The case is yet another example of the court attempting to balance its jurisprudence protecting the rights of LGBTQ Americans since it decided Obergefell v. Hodges — which required all states to recognize same-sex marriage — while also trying to protect those who have sincerely held religious views about gay marriage.
Meanwhile, Chief Justice John Roberts was even-handed in his questioning, at one point asking, “Shouldn’t the city get to strike the balance” over how its foster care program is run?”

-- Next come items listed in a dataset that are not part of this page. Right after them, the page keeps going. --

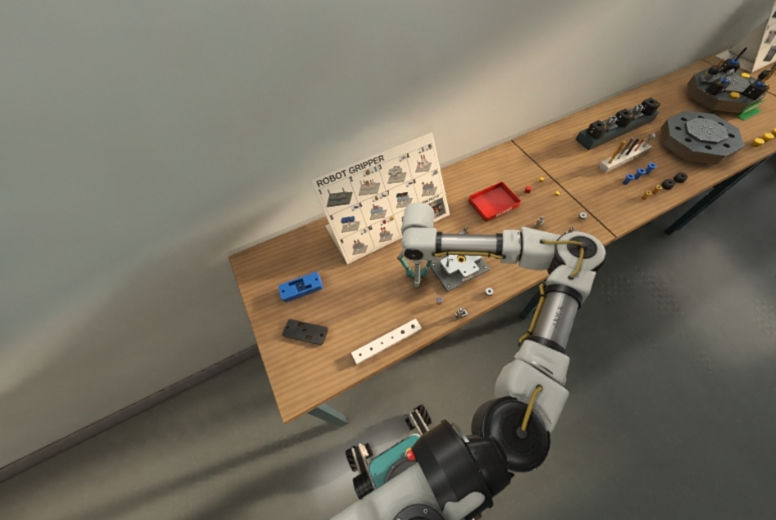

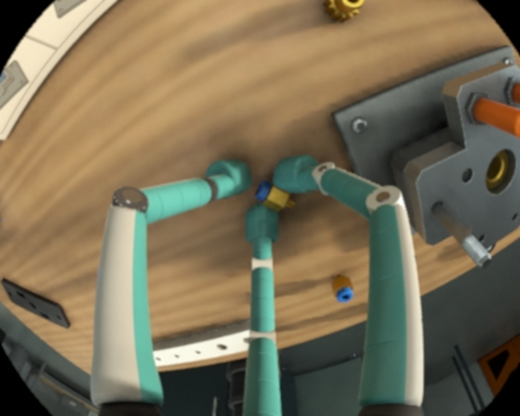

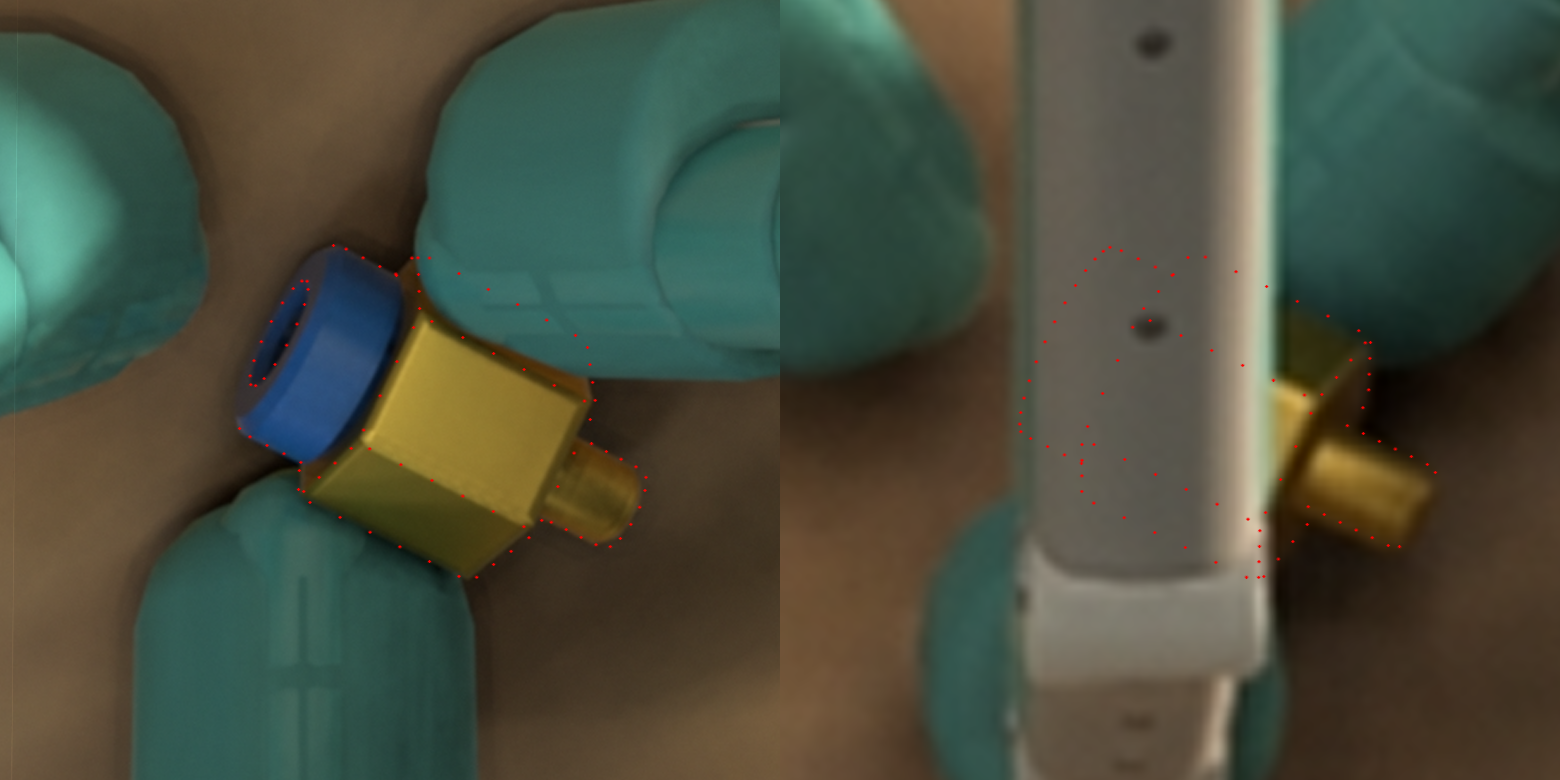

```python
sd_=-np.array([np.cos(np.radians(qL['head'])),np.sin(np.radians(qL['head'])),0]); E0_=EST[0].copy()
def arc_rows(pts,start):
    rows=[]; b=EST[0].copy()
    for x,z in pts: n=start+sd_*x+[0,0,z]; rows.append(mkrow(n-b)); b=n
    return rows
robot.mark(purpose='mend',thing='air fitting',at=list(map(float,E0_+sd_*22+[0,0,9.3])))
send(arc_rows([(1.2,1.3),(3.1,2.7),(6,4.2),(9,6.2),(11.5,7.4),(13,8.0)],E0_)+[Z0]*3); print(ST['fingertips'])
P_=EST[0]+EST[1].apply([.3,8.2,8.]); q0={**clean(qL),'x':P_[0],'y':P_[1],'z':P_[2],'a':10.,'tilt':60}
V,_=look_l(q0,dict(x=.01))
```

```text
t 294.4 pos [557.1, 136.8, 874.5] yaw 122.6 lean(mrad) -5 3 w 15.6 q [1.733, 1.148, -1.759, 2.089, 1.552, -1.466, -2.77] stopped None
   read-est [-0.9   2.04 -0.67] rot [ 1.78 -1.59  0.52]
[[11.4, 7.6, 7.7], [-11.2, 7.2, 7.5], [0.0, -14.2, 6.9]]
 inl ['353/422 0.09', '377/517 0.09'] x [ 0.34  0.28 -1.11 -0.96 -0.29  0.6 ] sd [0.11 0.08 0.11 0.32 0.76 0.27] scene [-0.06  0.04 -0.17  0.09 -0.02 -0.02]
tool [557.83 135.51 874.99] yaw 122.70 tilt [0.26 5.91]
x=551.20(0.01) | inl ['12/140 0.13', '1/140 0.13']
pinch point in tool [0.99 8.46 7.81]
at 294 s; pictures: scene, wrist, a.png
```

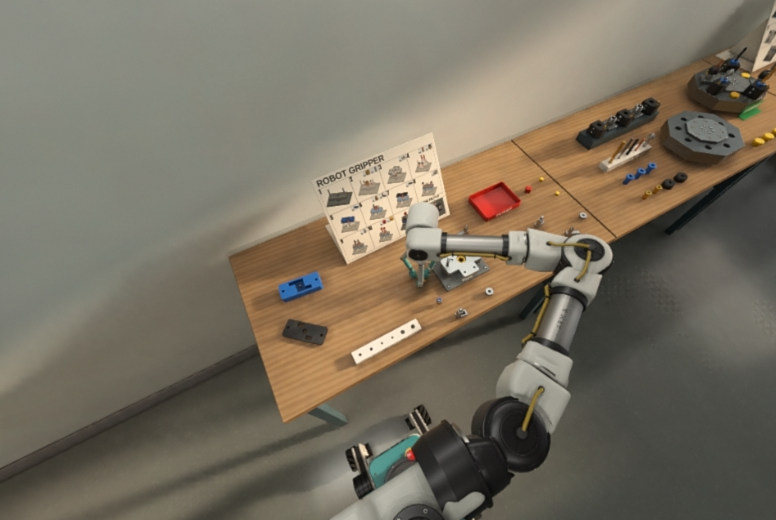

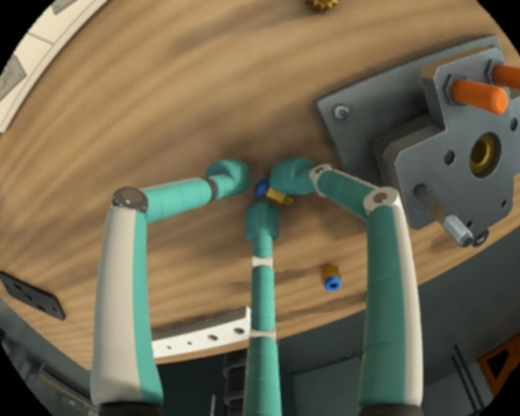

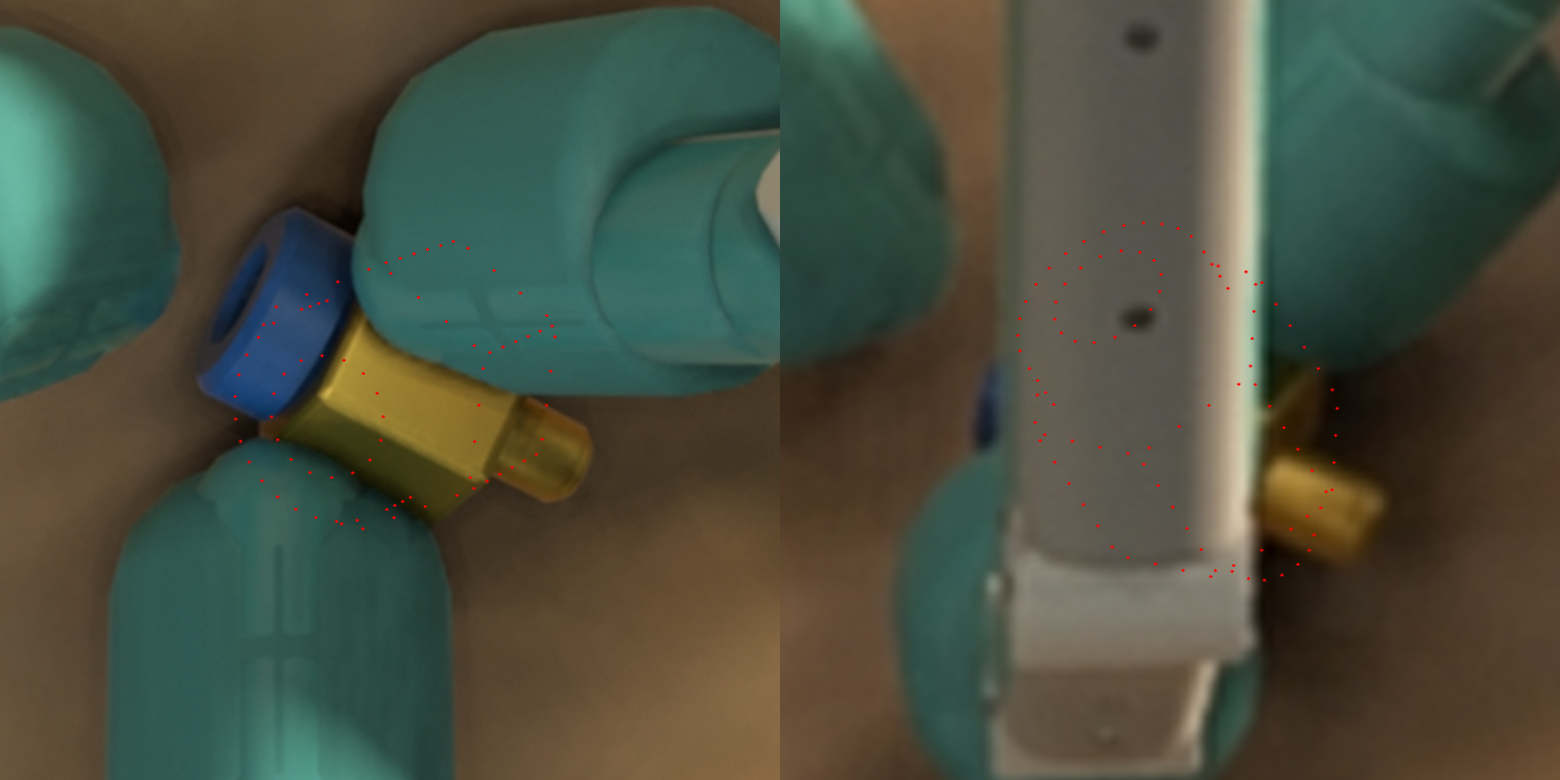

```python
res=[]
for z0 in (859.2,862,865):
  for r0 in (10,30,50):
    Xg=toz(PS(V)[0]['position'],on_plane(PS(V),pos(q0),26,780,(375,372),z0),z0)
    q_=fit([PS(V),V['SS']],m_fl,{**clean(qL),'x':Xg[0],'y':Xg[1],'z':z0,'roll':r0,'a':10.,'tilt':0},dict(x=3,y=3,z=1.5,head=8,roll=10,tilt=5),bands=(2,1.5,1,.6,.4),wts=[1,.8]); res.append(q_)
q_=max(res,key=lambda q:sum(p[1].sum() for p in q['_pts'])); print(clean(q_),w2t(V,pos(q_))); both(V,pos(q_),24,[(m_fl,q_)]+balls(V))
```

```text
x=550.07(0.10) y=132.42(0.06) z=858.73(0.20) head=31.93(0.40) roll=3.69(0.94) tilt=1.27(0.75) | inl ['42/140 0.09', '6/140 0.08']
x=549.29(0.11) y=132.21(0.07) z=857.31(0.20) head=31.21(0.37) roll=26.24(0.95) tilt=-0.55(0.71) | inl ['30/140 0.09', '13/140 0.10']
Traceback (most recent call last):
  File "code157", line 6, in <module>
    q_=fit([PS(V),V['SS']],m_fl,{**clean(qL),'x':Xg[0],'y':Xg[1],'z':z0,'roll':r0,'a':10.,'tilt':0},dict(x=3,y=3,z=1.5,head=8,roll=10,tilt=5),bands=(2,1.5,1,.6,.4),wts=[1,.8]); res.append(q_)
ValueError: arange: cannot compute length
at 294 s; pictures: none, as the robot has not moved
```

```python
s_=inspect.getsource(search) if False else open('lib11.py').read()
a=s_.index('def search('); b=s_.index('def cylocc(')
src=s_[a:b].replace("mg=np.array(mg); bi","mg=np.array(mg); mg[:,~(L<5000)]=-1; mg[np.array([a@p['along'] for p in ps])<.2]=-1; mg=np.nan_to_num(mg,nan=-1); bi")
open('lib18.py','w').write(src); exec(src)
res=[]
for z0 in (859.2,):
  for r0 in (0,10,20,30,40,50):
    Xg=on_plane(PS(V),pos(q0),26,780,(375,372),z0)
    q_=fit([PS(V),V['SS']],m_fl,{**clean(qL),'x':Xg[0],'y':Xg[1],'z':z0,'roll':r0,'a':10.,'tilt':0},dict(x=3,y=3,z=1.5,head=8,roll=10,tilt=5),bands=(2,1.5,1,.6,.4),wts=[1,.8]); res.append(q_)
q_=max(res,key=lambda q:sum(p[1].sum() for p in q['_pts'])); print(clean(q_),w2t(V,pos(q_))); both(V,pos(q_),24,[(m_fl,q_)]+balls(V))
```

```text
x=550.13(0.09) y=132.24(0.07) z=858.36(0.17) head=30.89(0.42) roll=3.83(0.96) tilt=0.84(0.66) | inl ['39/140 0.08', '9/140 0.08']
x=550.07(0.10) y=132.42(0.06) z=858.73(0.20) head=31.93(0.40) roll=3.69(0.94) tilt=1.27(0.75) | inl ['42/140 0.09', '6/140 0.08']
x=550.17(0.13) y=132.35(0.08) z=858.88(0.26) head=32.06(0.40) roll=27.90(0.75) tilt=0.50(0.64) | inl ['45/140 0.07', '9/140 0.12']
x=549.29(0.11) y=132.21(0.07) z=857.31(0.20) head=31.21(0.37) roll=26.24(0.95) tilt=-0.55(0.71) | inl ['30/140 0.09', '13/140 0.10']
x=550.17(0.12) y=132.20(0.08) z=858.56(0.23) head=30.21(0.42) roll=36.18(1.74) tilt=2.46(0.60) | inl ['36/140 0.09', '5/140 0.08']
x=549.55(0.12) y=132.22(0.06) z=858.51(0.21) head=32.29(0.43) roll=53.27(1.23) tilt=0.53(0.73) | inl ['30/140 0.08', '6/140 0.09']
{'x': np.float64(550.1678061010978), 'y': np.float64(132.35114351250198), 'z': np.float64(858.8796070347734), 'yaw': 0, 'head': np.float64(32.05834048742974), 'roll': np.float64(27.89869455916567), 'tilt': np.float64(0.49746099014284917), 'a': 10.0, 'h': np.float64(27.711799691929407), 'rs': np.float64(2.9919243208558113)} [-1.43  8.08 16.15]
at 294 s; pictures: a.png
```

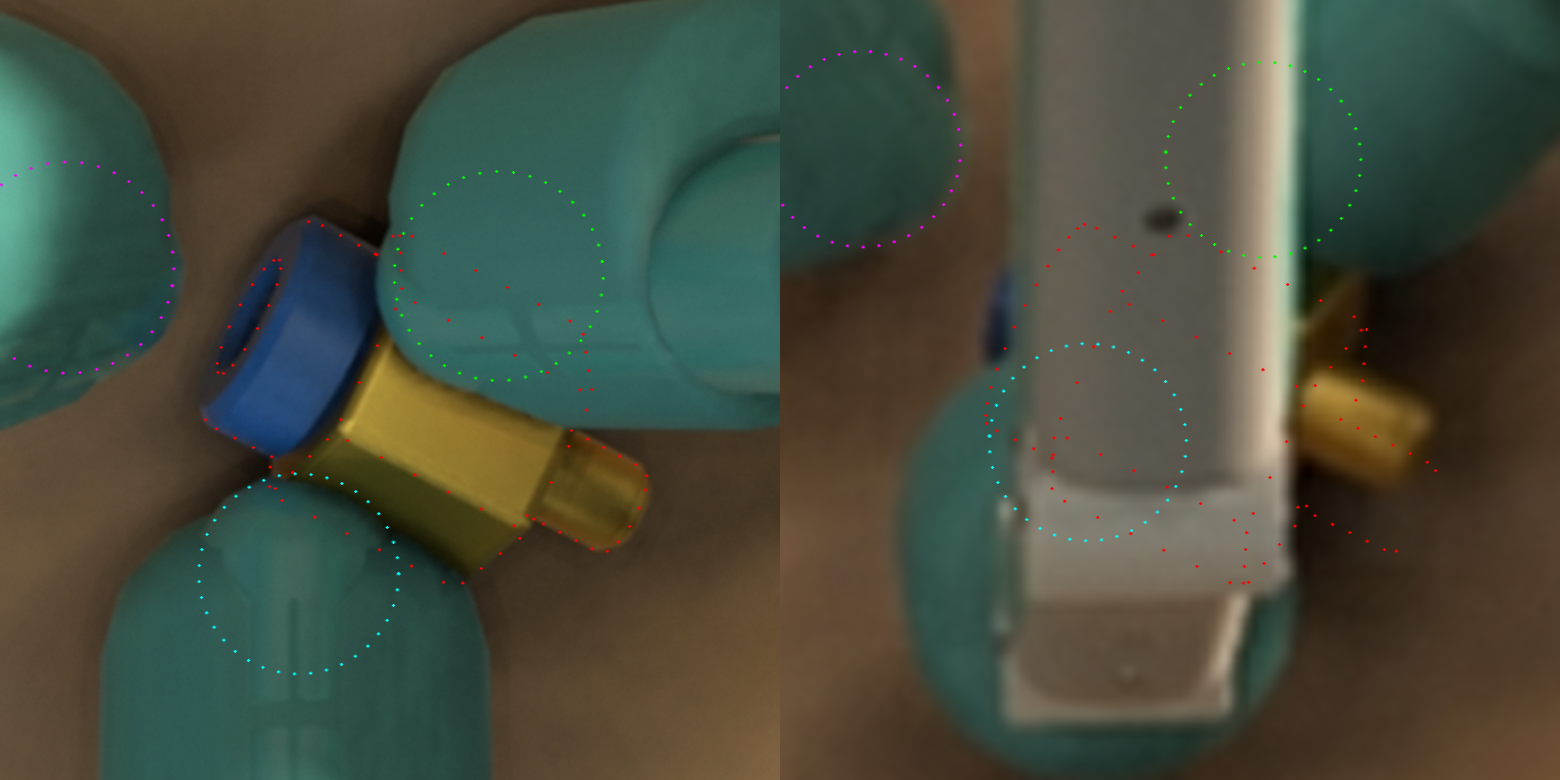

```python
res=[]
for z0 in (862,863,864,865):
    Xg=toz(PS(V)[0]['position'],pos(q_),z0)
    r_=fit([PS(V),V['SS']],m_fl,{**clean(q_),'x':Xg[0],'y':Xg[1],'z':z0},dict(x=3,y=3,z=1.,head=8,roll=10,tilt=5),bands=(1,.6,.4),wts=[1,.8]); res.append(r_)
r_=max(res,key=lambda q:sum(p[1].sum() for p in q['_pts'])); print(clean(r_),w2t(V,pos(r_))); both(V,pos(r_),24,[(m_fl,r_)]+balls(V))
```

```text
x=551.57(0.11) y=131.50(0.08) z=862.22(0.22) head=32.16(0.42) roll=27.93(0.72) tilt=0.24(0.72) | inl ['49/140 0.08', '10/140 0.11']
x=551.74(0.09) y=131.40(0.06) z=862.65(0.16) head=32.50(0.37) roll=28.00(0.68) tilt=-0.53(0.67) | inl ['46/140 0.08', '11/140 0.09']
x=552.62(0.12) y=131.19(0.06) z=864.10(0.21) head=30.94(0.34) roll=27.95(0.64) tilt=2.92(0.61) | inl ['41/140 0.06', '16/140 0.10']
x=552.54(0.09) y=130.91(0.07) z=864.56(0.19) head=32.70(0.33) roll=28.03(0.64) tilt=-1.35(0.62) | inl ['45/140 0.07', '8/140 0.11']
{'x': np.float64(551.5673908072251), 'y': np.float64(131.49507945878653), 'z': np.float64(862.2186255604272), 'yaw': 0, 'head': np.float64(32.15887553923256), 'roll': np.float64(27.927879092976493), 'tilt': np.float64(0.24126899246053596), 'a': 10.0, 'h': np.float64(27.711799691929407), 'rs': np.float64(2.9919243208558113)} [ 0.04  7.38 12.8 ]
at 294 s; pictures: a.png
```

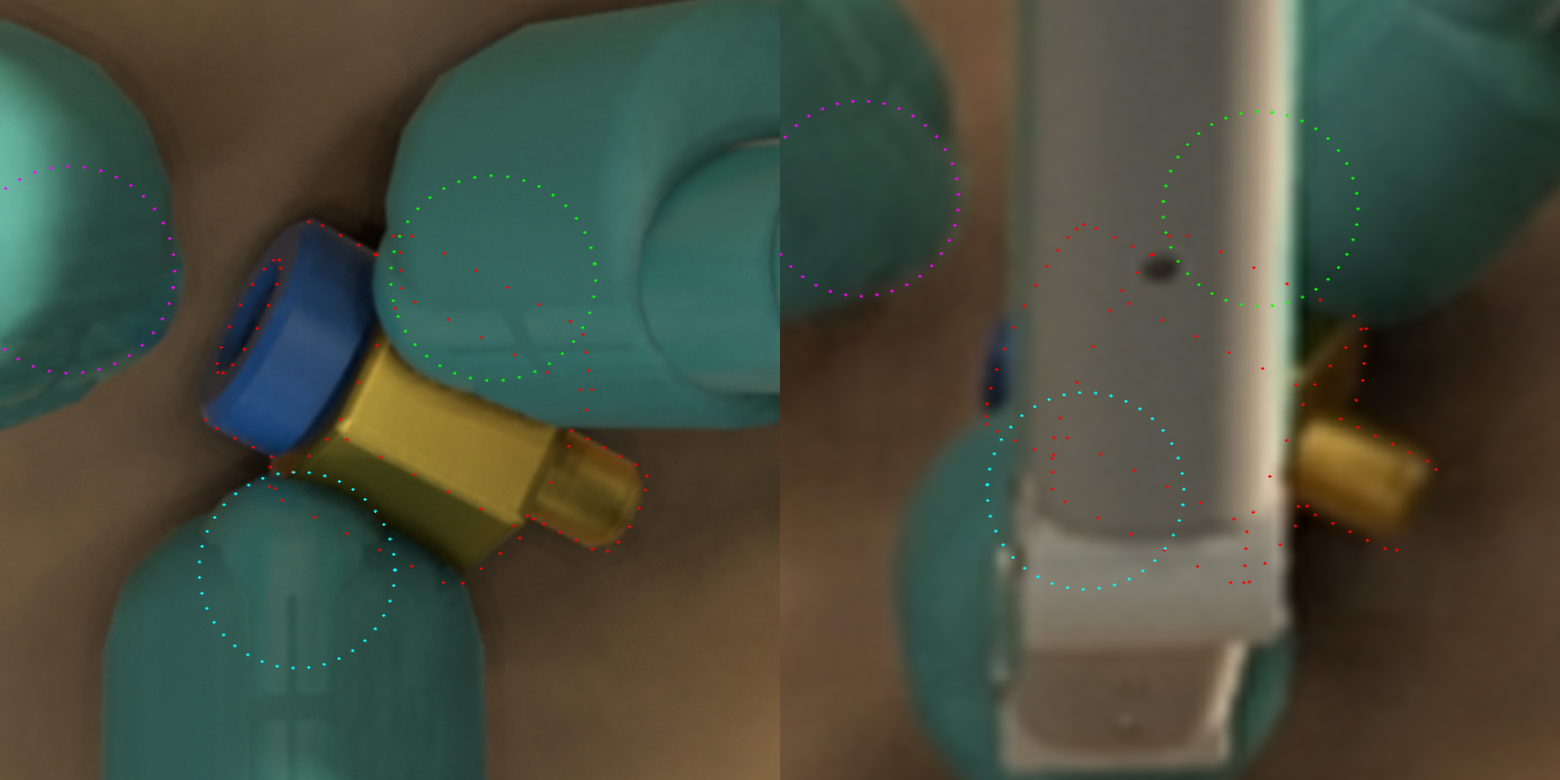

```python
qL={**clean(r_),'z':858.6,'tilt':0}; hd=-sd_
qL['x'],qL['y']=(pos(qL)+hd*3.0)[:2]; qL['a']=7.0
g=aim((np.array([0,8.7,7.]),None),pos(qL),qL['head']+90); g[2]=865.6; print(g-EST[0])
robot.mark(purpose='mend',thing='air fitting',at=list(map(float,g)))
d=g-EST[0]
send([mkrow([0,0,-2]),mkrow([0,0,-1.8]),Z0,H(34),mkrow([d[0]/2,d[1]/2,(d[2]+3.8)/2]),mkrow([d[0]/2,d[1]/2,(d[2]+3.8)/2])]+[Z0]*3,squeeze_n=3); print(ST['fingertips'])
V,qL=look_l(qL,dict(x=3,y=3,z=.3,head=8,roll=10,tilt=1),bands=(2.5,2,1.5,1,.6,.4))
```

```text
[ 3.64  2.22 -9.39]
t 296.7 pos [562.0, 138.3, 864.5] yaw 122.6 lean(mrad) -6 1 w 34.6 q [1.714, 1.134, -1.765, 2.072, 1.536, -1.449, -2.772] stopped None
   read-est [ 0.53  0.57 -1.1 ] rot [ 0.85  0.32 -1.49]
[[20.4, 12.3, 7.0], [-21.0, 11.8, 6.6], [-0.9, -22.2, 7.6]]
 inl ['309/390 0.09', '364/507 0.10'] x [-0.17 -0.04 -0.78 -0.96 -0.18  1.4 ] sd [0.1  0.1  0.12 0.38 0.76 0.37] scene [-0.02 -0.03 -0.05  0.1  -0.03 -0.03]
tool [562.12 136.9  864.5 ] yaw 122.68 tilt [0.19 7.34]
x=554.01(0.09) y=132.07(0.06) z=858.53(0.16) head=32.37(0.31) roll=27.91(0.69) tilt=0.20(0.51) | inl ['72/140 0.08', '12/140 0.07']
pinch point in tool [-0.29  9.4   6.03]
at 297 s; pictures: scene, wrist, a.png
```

Justice Stephen Breyer appeared to support the court potentially deciding the case more narrowly, as it has done on other occasions with cases balancing the rights of LGBTQ Americans and religious Americans. He noted that in practice, CSS had never refused to certify a same-sex couple because it had never been approached to do so.
He said it was “bothering” him that “no family has ever been turned down by this agency … no gay couple.”
Breyer added: “That seems to me a very narrow ground for deciding a case that has enormous implications … If it ever comes up we’ll deal with it, but it never has.”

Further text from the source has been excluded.